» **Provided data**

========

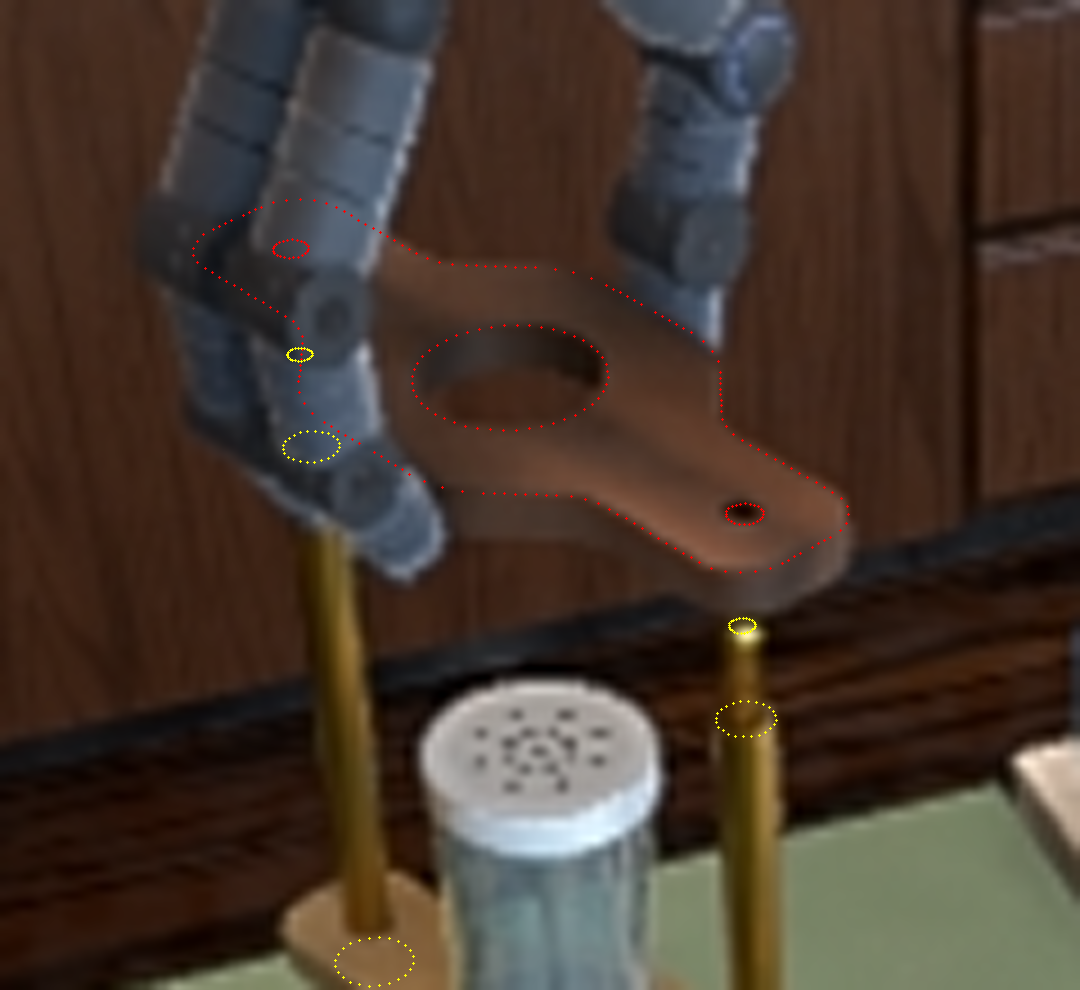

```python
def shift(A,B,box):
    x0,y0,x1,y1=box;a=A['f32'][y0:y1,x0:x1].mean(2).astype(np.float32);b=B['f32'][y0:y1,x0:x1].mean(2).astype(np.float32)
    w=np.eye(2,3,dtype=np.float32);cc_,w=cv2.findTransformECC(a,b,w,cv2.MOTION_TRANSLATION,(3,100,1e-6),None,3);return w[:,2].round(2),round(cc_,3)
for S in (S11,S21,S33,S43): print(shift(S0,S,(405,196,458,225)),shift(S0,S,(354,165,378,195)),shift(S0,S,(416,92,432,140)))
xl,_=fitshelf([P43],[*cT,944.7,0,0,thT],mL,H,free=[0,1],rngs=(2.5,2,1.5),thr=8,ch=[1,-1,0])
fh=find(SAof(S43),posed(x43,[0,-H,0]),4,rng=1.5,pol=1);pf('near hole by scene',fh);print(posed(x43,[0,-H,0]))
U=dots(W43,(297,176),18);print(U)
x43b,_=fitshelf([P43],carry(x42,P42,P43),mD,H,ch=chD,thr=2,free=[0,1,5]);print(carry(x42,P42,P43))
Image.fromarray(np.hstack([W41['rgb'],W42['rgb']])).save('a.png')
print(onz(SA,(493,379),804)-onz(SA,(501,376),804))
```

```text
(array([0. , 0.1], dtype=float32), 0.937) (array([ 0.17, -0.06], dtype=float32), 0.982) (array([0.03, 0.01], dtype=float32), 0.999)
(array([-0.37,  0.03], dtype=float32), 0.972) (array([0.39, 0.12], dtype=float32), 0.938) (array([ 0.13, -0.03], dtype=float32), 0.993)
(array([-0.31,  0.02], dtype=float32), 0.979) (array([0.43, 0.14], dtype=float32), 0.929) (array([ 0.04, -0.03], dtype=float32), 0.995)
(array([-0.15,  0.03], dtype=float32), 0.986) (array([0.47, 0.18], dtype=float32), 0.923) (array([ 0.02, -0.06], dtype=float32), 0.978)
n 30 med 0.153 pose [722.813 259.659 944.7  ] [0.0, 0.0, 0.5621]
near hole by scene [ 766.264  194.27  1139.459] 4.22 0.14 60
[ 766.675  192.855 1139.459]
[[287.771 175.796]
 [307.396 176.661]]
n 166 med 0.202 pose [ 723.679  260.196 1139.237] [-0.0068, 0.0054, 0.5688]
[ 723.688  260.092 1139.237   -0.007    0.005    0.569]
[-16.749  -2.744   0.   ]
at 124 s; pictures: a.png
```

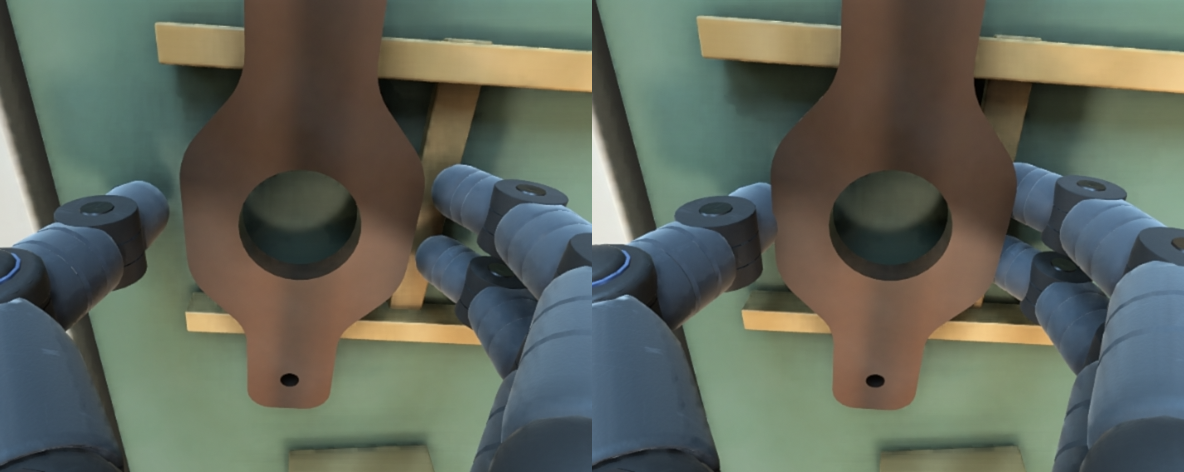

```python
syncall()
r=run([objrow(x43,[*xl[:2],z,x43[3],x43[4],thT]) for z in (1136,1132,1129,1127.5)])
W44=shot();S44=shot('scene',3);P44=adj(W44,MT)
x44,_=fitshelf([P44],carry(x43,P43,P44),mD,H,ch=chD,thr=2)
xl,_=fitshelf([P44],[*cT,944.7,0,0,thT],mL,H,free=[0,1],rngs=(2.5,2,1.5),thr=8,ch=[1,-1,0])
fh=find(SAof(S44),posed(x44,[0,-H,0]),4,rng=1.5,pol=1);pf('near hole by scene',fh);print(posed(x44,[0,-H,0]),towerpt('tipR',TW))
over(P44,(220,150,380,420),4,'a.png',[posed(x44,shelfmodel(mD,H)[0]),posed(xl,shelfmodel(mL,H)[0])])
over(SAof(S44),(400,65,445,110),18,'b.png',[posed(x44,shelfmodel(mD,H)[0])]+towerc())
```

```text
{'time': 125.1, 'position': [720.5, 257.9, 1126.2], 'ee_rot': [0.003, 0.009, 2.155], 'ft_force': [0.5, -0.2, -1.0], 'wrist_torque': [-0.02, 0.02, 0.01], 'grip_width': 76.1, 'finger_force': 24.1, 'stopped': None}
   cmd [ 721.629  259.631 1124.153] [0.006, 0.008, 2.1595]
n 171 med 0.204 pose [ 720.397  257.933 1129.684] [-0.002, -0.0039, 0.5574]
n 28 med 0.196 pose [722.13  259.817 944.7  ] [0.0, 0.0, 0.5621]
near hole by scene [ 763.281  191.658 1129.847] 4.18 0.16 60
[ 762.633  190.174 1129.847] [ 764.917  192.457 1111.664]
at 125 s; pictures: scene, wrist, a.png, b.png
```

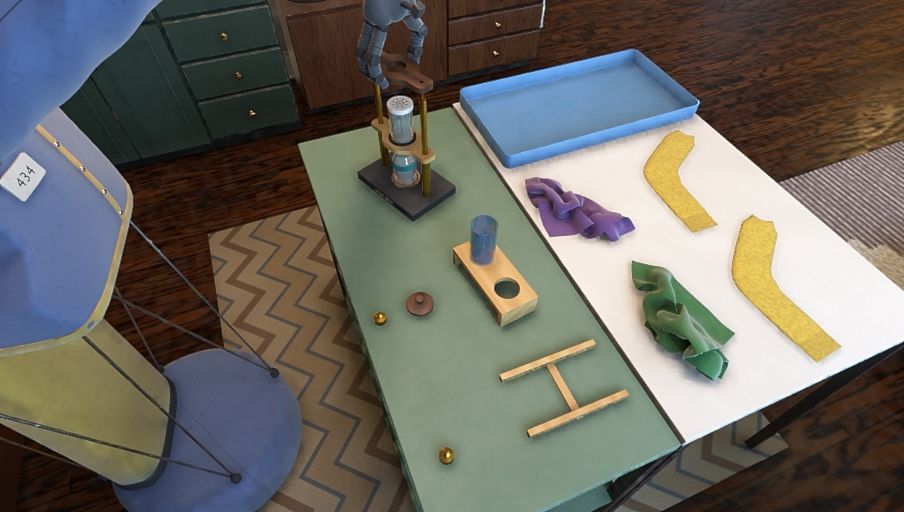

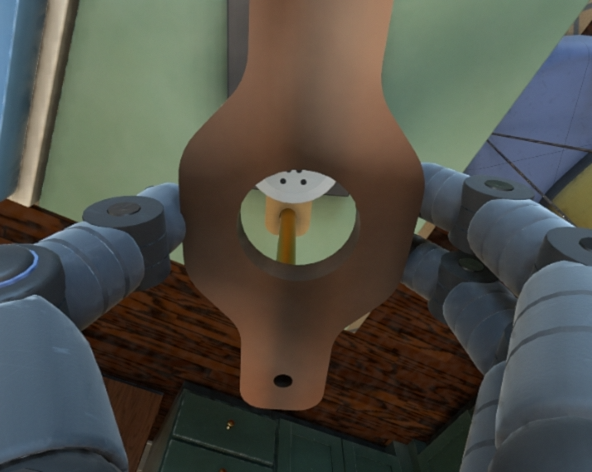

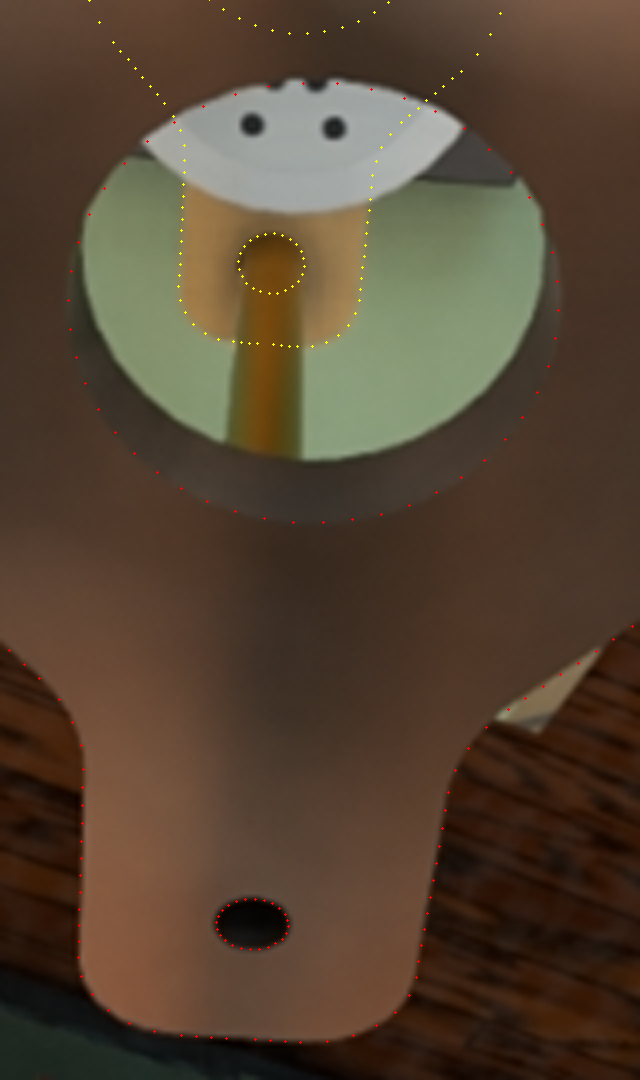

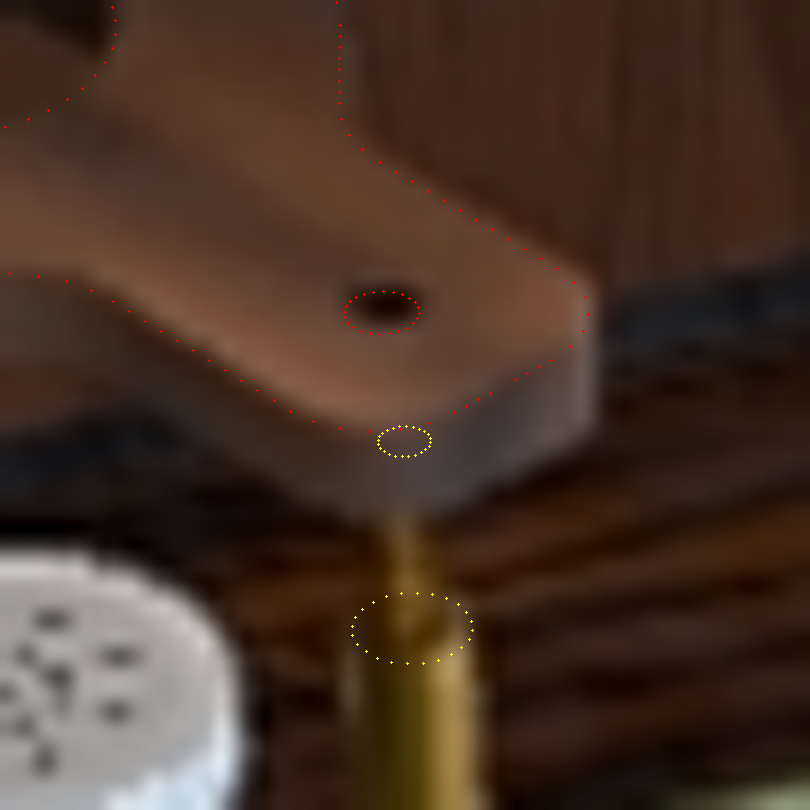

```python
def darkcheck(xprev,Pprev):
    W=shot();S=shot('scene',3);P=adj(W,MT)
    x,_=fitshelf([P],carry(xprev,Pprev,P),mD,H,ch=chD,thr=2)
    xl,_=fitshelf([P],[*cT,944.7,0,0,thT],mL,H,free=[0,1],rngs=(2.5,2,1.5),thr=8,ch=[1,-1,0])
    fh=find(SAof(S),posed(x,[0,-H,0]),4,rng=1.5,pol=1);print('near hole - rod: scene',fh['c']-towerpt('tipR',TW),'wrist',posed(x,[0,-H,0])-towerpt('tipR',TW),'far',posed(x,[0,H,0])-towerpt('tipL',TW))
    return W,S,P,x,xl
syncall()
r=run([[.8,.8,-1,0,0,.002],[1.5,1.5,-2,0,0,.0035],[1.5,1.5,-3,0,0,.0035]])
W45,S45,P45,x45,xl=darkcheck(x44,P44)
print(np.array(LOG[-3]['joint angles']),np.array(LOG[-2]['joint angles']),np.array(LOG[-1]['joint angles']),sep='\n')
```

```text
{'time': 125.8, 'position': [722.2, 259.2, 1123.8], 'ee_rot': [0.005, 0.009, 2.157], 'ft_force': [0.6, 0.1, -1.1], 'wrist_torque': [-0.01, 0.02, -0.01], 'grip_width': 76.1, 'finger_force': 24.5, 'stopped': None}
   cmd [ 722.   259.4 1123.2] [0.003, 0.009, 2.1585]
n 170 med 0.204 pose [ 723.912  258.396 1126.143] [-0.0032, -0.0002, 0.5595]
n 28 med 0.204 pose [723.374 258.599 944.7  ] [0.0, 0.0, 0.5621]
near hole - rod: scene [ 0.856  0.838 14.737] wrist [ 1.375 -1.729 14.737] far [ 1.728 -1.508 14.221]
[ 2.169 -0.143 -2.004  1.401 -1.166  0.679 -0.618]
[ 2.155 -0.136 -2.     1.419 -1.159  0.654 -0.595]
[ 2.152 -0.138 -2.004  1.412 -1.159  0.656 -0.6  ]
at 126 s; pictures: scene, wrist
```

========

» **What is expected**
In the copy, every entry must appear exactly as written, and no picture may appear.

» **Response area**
```python
def shift(A,B,box):
    x0,y0,x1,y1=box;a=A['f32'][y0:y1,x0:x1].mean(2).astype(np.float32);b=B['f32'][y0:y1,x0:x1].mean(2).astype(np.float32)
    w=np.eye(2,3,dtype=np.float32);cc_,w=cv2.findTransformECC(a,b,w,cv2.MOTION_TRANSLATION,(3,100,1e-6),None,3);return w[:,2].round(2),round(cc_,3)
for S in (S11,S21,S33,S43): print(shift(S0,S,(405,196,458,225)),shift(S0,S,(354,165,378,195)),shift(S0,S,(416,92,432,140)))
xl,_=fitshelf([P43],[*cT,944.7,0,0,thT],mL,H,free=[0,1],rngs=(2.5,2,1.5),thr=8,ch=[1,-1,0])
fh=find(SAof(S43),posed(x43,[0,-H,0]),4,rng=1.5,pol=1);pf('near hole by scene',fh);print(posed(x43,[0,-H,0]))
U=dots(W43,(297,176),18);print(U)
x43b,_=fitshelf([P43],carry(x42,P42,P43),mD,H,ch=chD,thr=2,free=[0,1,5]);print(carry(x42,P42,P43))
Image.fromarray(np.hstack([W41['rgb'],W42['rgb']])).save('a.png')
print(onz(SA,(493,379),804)-onz(SA,(501,376),804))
```

```text
(array([0. , 0.1], dtype=float32), 0.937) (array([ 0.17, -0.06], dtype=float32), 0.982) (array([0.03, 0.01], dtype=float32), 0.999)
(array([-0.37,  0.03], dtype=float32), 0.972) (array([0.39, 0.12], dtype=float32), 0.938) (array([ 0.13, -0.03], dtype=float32), 0.993)
(array([-0.31,  0.02], dtype=float32), 0.979) (array([0.43, 0.14], dtype=float32), 0.929) (array([ 0.04, -0.03], dtype=float32), 0.995)
(array([-0.15,  0.03], dtype=float32), 0.986) (array([0.47, 0.18], dtype=float32), 0.923) (array([ 0.02, -0.06], dtype=float32), 0.978)
n 30 med 0.153 pose [722.813 259.659 944.7  ] [0.0, 0.0, 0.5621]
near hole by scene [ 766.264  194.27  1139.459] 4.22 0.14 60
[ 766.675  192.855 1139.459]
[[287.771 175.796]
 [307.396 176.661]]
n 166 med 0.202 pose [ 723.679  260.196 1139.237] [-0.0068, 0.0054, 0.5688]
[ 723.688  260.092 1139.237   -0.007    0.005    0.569]
[-16.749  -2.744   0.   ]
at 124 s; pictures: a.png
```


```python
syncall()
r=run([objrow(x43,[*xl[:2],z,x43[3],x43[4],thT]) for z in (1136,1132,1129,1127.5)])
W44=shot();S44=shot('scene',3);P44=adj(W44,MT)
x44,_=fitshelf([P44],carry(x43,P43,P44),mD,H,ch=chD,thr=2)
xl,_=fitshelf([P44],[*cT,944.7,0,0,thT],mL,H,free=[0,1],rngs=(2.5,2,1.5),thr=8,ch=[1,-1,0])
fh=find(SAof(S44),posed(x44,[0,-H,0]),4,rng=1.5,pol=1);pf('near hole by scene',fh);print(posed(x44,[0,-H,0]),towerpt('tipR',TW))
over(P44,(220,150,380,420),4,'a.png',[posed(x44,shelfmodel(mD,H)[0]),posed(xl,shelfmodel(mL,H)[0])])
over(SAof(S44),(400,65,445,110),18,'b.png',[posed(x44,shelfmodel(mD,H)[0])]+towerc())
```

```text
{'time': 125.1, 'position': [720.5, 257.9, 1126.2], 'ee_rot': [0.003, 0.009, 2.155], 'ft_force': [0.5, -0.2, -1.0], 'wrist_torque': [-0.02, 0.02, 0.01], 'grip_width': 76.1, 'finger_force': 24.1, 'stopped': None}
   cmd [ 721.629  259.631 1124.153] [0.006, 0.008, 2.1595]
n 171 med 0.204 pose [ 720.397  257.933 1129.684] [-0.002, -0.0039, 0.5574]
n 28 med 0.196 pose [722.13  259.817 944.7  ] [0.0, 0.0, 0.5621]
near hole by scene [ 763.281  191.658 1129.847] 4.18 0.16 60
[ 762.633  190.174 1129.847] [ 764.917  192.457 1111.664]
at 125 s; pictures: scene, wrist, a.png, b.png
```





```python
def darkcheck(xprev,Pprev):
    W=shot();S=shot('scene',3);P=adj(W,MT)
    x,_=fitshelf([P],carry(xprev,Pprev,P),mD,H,ch=chD,thr=2)
    xl,_=fitshelf([P],[*cT,944.7,0,0,thT],mL,H,free=[0,1],rngs=(2.5,2,1.5),thr=8,ch=[1,-1,0])
    fh=find(SAof(S),posed(x,[0,-H,0]),4,rng=1.5,pol=1);print('near hole - rod: scene',fh['c']-towerpt('tipR',TW),'wrist',posed(x,[0,-H,0])-towerpt('tipR',TW),'far',posed(x,[0,H,0])-towerpt('tipL',TW))
    return W,S,P,x,xl
syncall()
r=run([[.8,.8,-1,0,0,.002],[1.5,1.5,-2,0,0,.0035],[1.5,1.5,-3,0,0,.0035]])
W45,S45,P45,x45,xl=darkcheck(x44,P44)
print(np.array(LOG[-3]['joint angles']),np.array(LOG[-2]['joint angles']),np.array(LOG[-1]['joint angles']),sep='\n')
```

```text
{'time': 125.8, 'position': [722.2, 259.2, 1123.8], 'ee_rot': [0.005, 0.009, 2.157], 'ft_force': [0.6, 0.1, -1.1], 'wrist_torque': [-0.01, 0.02, -0.01], 'grip_width': 76.1, 'finger_force': 24.5, 'stopped': None}
   cmd [ 722.   259.4 1123.2] [0.003, 0.009, 2.1585]
n 170 med 0.204 pose [ 723.912  258.396 1126.143] [-0.0032, -0.0002, 0.5595]
n 28 med 0.204 pose [723.374 258.599 944.7  ] [0.0, 0.0, 0.5621]
near hole - rod: scene [ 0.856  0.838 14.737] wrist [ 1.375 -1.729 14.737] far [ 1.728 -1.508 14.221]
[ 2.169 -0.143 -2.004  1.401 -1.166  0.679 -0.618]
[ 2.155 -0.136 -2.     1.419 -1.159  0.654 -0.595]
[ 2.152 -0.138 -2.004  1.412 -1.159  0.656 -0.6  ]
at 126 s; pictures: scene, wrist
```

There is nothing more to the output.